We thank the reviewer for the dedicated proofreading and helpful suggestions on improving our paper. Below, we address each point of yours.

• Comparison of encoding efficiency to other methods/experiments
  In the revised paper, we have compared our approach with networks of continuous neurons trained with backpropagation and modern Hopfield networks. Please see Appendix A and B in the revised paper.

• Experiments for effect of noise level of the first patter on the performance.
  We observed a trade-off between the noise level that can be tolerated and the length of the stored sequence in our experiments. Additionally, we provide the code of our experiments in the supplementary material for further exploration.

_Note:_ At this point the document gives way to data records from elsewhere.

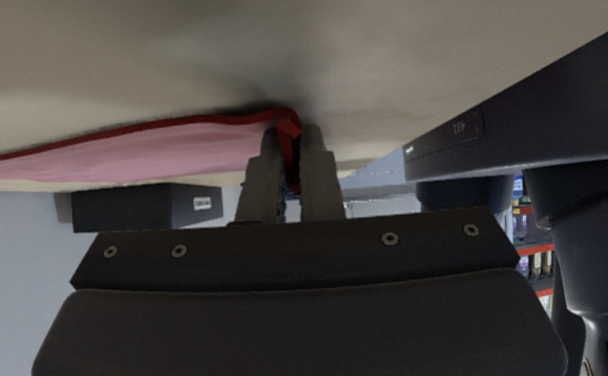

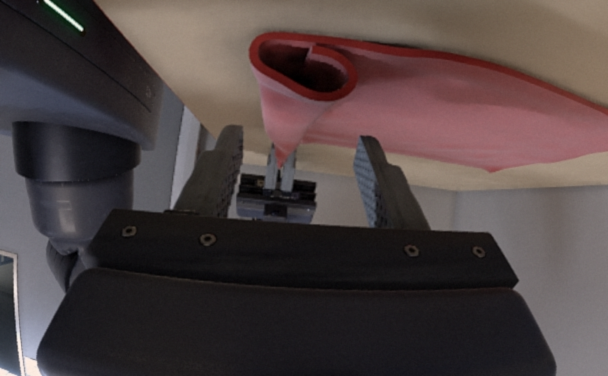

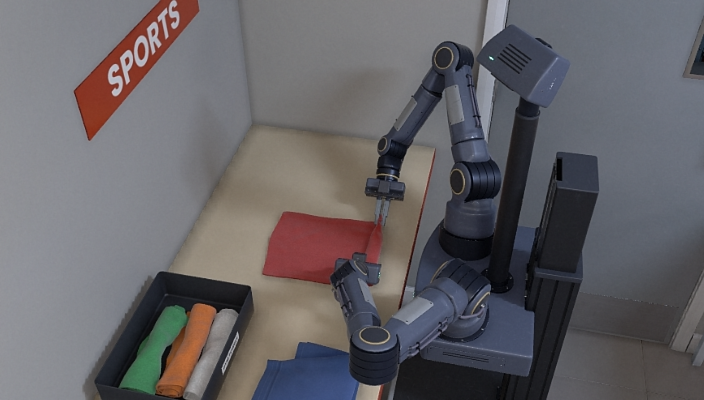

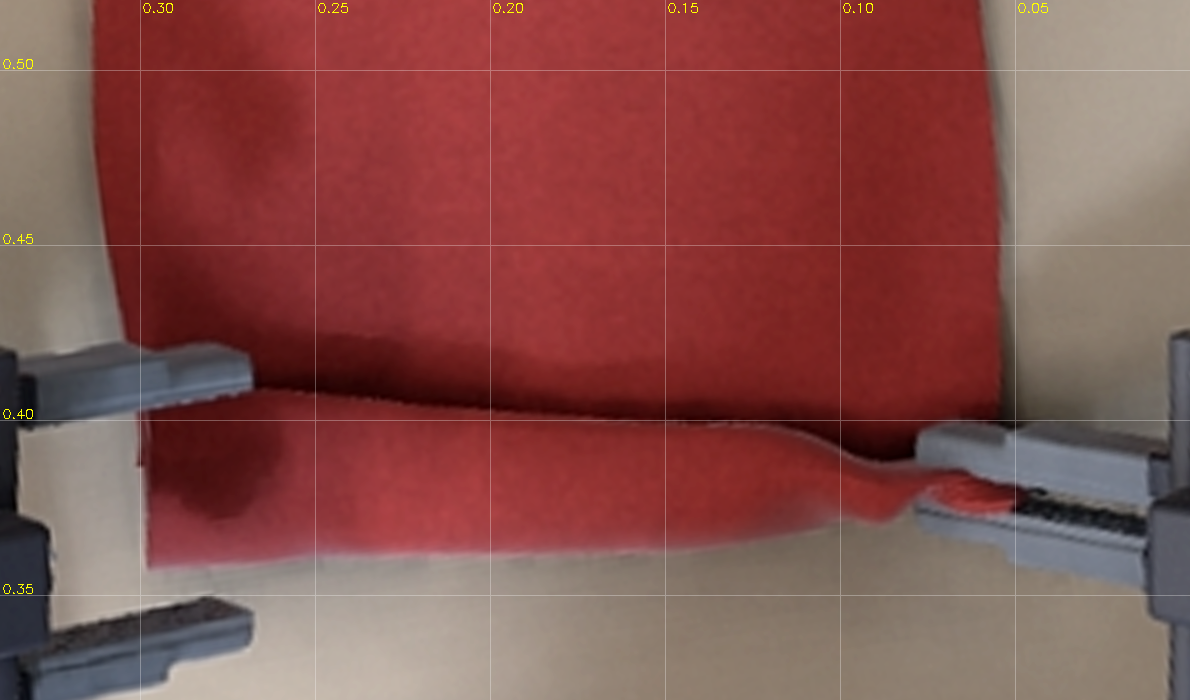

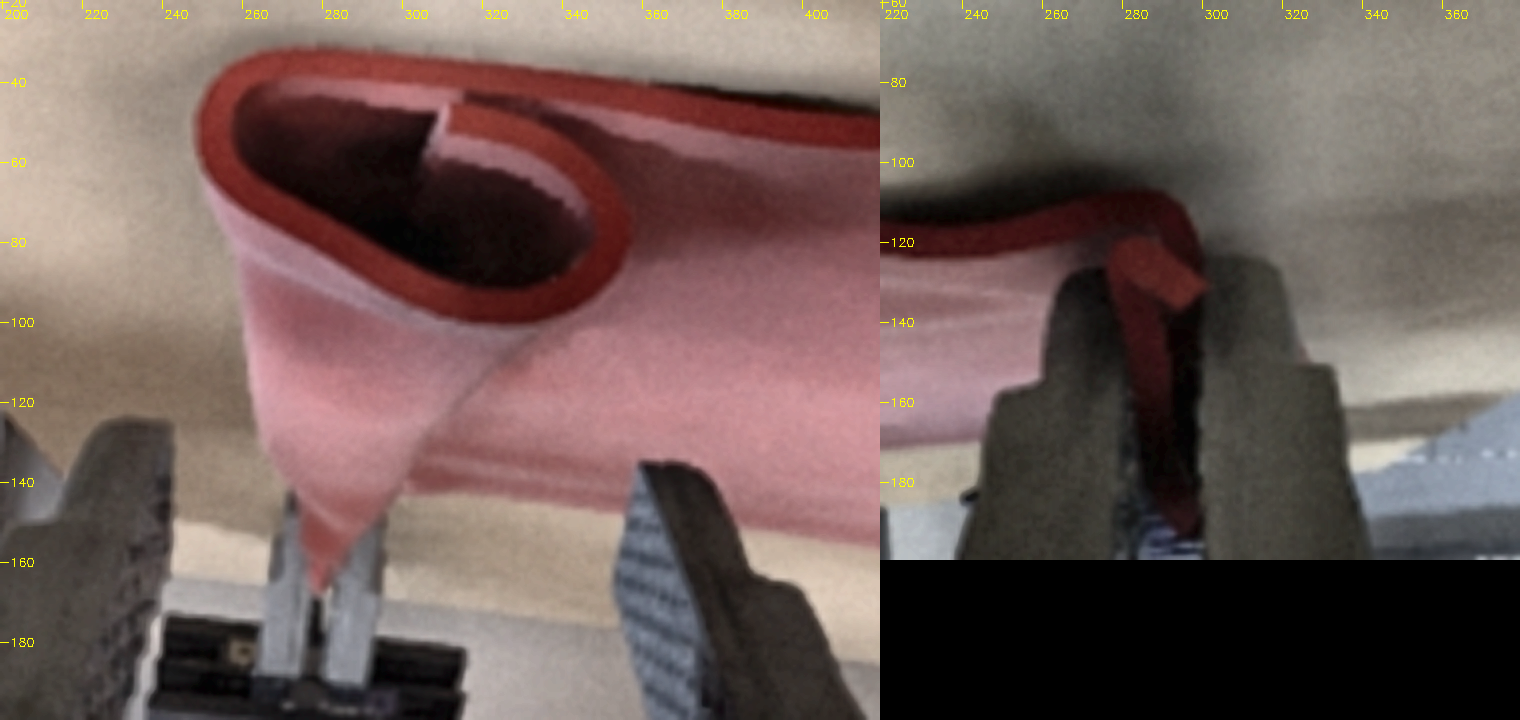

• Further, the paper doesn't address how inputs to the network influence the output or performance.
  We agree that the inputs are important. However, in this paper, we focus on spontaneous neural activities and sequence memory for which the inputs are absent. The exploration of inputs to the network is beyond the scope of this paper.

• For Figure 4 and 11 for example it is unclear what is to be gained from seeing the convergence of the algorithm, if it is not compared to other algorithms to see which converges in less epochs for example.
  Figure 4 is to demonstrate that why the algorithm works despite that $\mathbf{P}$ is a random matrix and fixed during learning. Figure 11 is to demonstrate that both errors $\mu_i(t)$ and $\nu_j(t)$ would jointly reduce to zero, rather than conflicting with each other. Additionally, we provide comparison experiments in Figure 12 in Appendix A.

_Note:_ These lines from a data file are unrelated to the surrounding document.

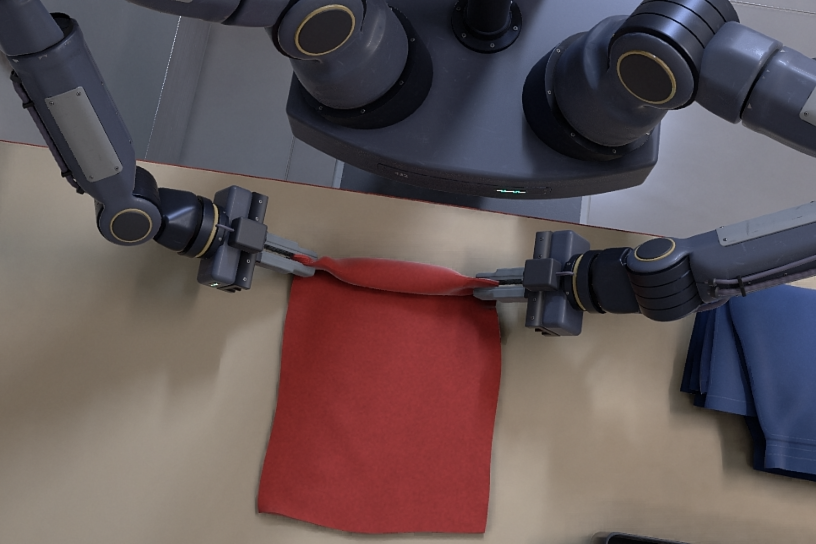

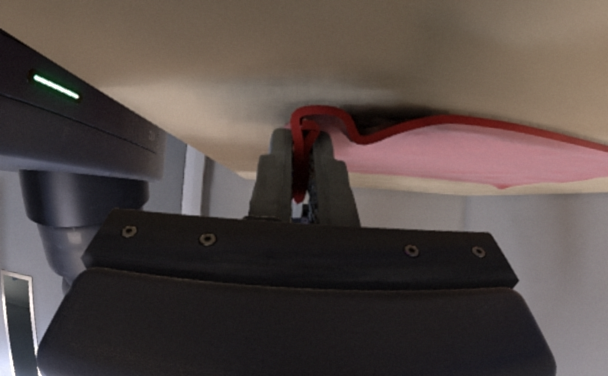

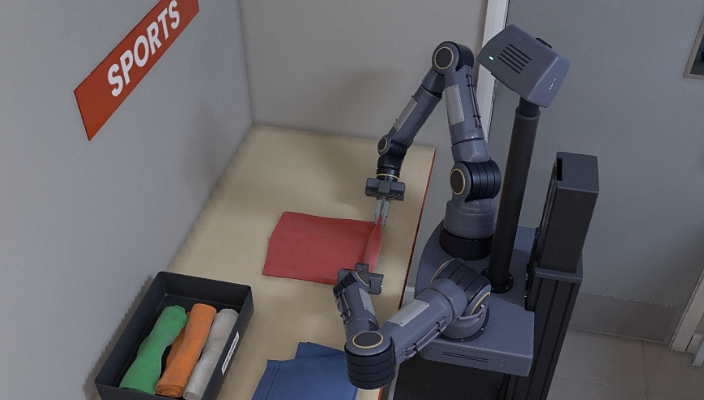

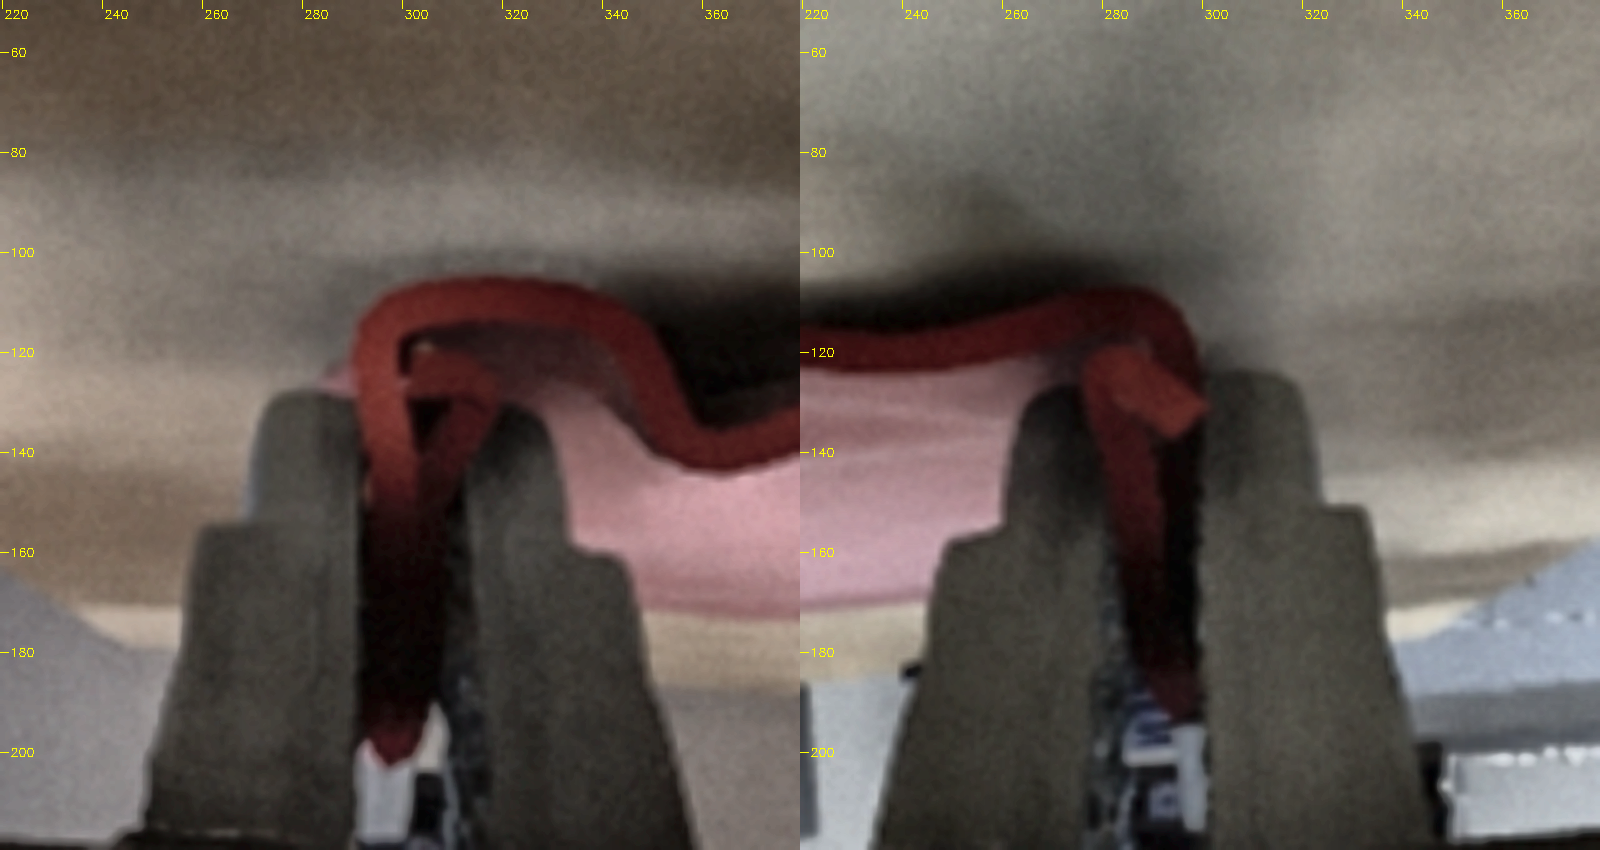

• For Figure 7 and 8 it would be beneficial to see how increasing influences retrieval success as and are changed.
  Due to space limitation, we cannot provide all possible experiments suggested by the reviewer in the paper, as the number of combinations of the hyperparameters is enormous. Nevertheless, we provide the code of our experiments in the supplementary material for further exploration.

• Better describe how the margin of the margin perceptron is related to the robustness here.
  In margin perceptron, the margin is disproportional to the magntitude of the weights, which is related to robustness, as can be been in eq (12) in Proposition 4. We improved the presentation in the revised paper.

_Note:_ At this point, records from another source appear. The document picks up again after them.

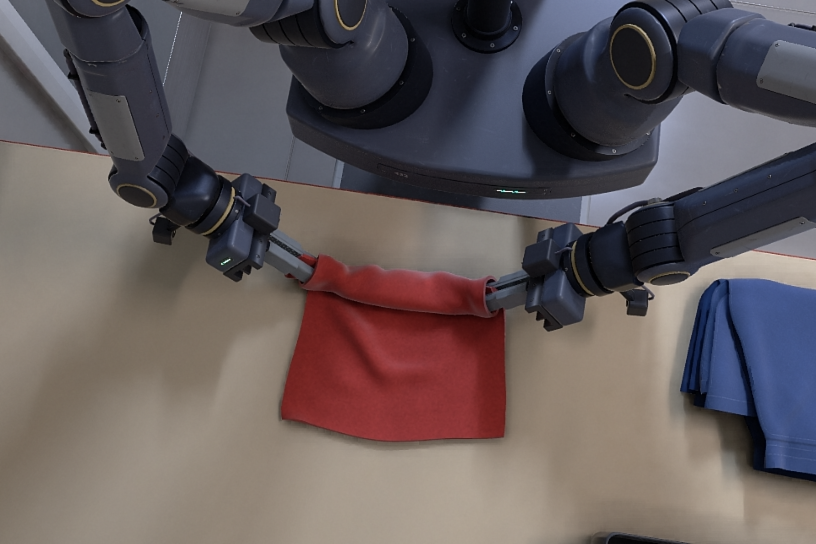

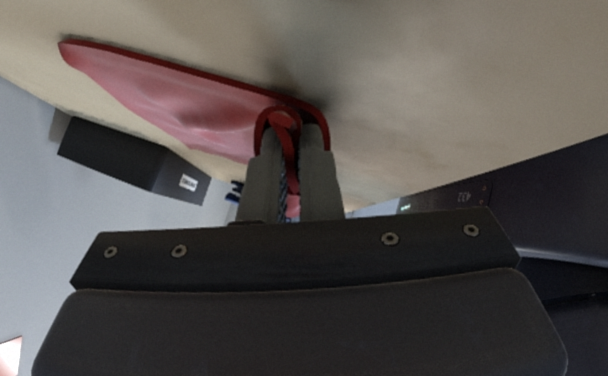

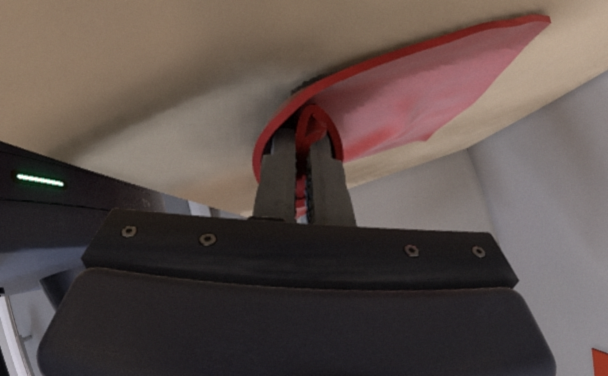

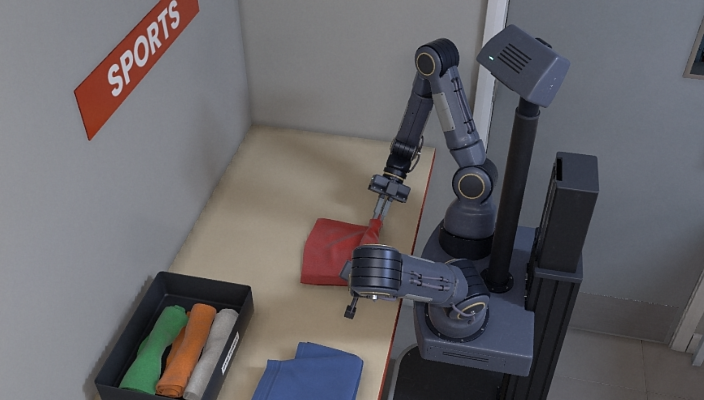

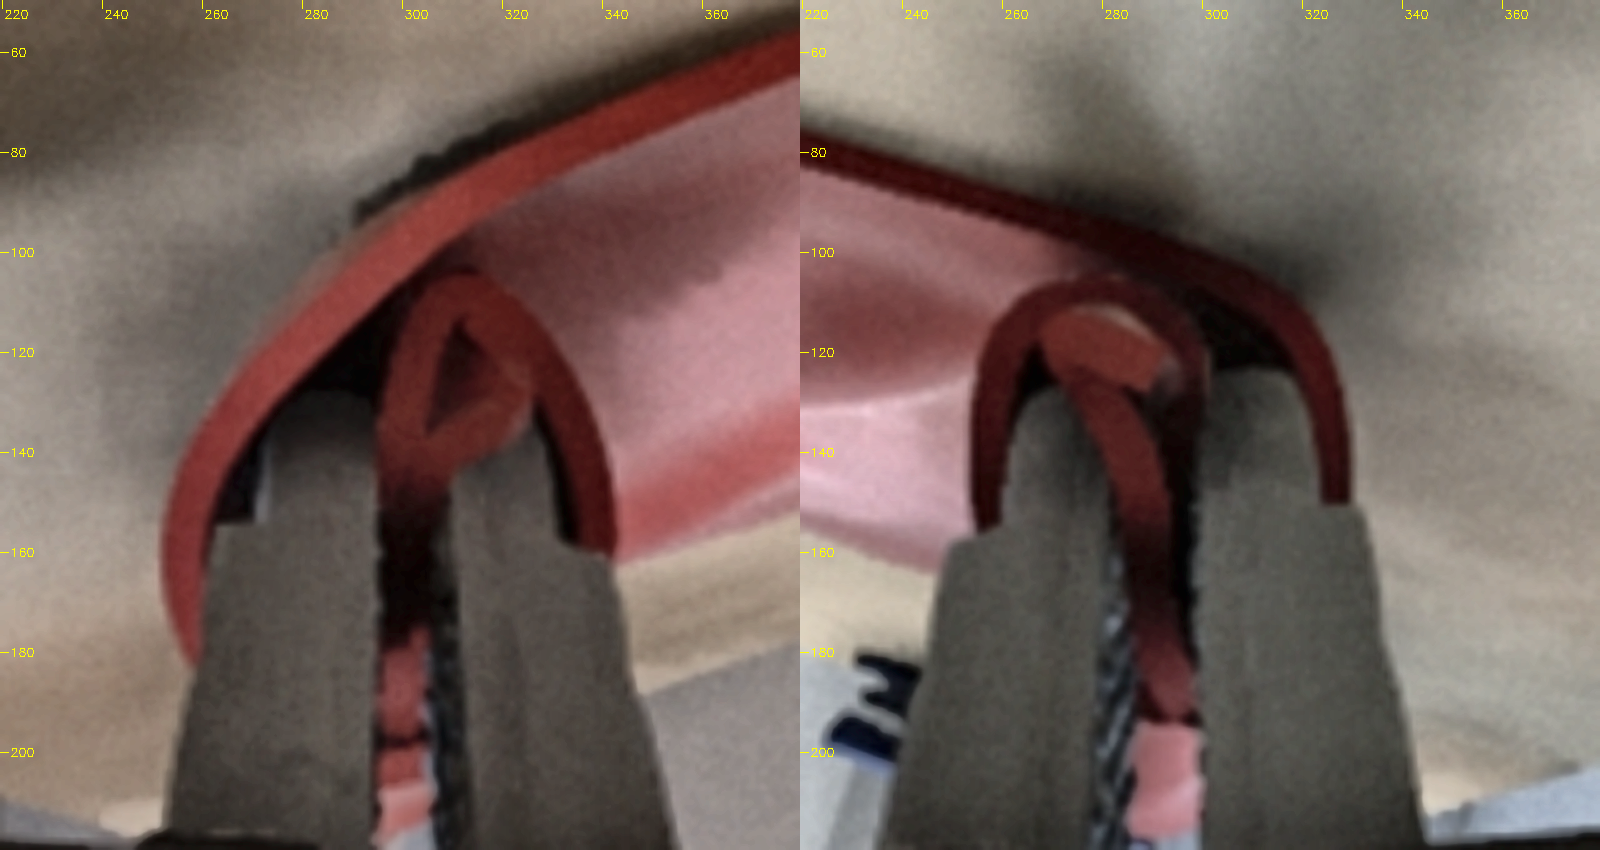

• Why does such a $\mathbf{U}^*$ exist?
  The assumption that such a $\mathbf{U}^*$ exists is a condition that the algorithm converges in finite steps. This condition is also in convergence proof of the perceptron learning algorithm.

• After Equation (19): "due to (1)". Should this be "due to (17)"?
  We corrected this typo in the revised paper.

• In Eq. (33) $q$ is appearing without introduction
  $q$ is an index which ranges from $1$ to $p$. It should be clear from the context.

• Clarify step (32) to (33) in the derivation.
  We improved our writing of the derivation in the revised paper.

• In Eq. (39) $\Omega$ has not been introduced.
  $\Omega$ (Big-Omega) is a standard notation in for analyzing complexity of algorithms. It is defined as the asymptotic lower bounds.

• The justification of the relevance of this work to V1 neurons is insufficient.
  The reviewer made good points on our speculation on V1. After reconsideration, we found our speculation on V1 is too premature and therefore removed it in the revised paper.

• What is the expressivity of the Heaviside function for a fixed $M$ and $N$ in terms of $T$?
  In the revised paper, we derived the lower bound of the capacity of our network model. The maximal length of sequences that can be stored is at least $M$ (number of hidden neurons). Please see the updated Proposition 1 in the revised paper.

• On page 8, just above Figure 4, when is $M$ large enough?
  Empirically, we found when $M$ is slightly larger than the sequence length $T$, the network can learn to store the sequence. Interestingly, we also found that larger $M$ leads to faster convergence in learning.

• When is the solution the pseudo-inverse and when the transpose of $P$?
  Both works fine when $M$ is large enough as shown in Figure 4.

• How can high-dimensional probability theory explain this?
  The phenomenon that $\mathbf{x} = \text{sign}(\mathbf{V} \text{sign}(\mathbf{Px}))$ for $\mathbf{V}=\mathbf{P}^\top$ or $\mathbf{V}=\mathbf{P}^+$ only happens when $M$ is sufficiently large. We cannot prove it at the moment but offer our intuition and conjecture for the interested reader to explore further.

We agree with the reviewer that external inputs are crucial in neural information processing. However, it is beyond the scope of this paper. We have acknowledged this limitation in the Conclusion and Discussion section of the revised paper and plan to explore this important topic in the future work.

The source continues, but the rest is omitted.